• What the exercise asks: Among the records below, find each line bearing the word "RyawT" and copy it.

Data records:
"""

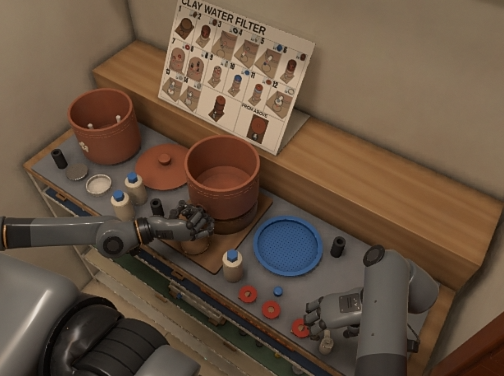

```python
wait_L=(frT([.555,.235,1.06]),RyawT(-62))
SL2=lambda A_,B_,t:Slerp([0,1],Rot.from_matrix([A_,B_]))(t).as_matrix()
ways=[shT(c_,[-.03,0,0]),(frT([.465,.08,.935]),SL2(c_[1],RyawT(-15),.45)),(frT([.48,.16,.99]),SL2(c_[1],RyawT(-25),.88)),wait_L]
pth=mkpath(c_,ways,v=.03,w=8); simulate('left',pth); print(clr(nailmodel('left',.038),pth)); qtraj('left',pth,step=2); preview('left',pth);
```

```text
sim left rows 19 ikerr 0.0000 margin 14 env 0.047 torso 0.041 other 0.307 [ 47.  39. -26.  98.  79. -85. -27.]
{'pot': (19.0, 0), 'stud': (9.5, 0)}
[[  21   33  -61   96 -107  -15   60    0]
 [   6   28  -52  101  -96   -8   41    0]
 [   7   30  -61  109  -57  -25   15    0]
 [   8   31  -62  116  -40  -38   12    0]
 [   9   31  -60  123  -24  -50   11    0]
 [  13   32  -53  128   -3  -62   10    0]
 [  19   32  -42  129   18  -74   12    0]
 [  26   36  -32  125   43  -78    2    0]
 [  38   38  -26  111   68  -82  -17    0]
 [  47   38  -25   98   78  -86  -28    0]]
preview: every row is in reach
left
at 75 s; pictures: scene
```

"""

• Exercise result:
wait_L=(frT([.555,.235,1.06]),RyawT(-62))
ways=[shT(c_,[-.03,0,0]),(frT([.465,.08,.935]),SL2(c_[1],RyawT(-15),.45)),(frT([.48,.16,.99]),SL2(c_[1],RyawT(-25),.88)),wait_L]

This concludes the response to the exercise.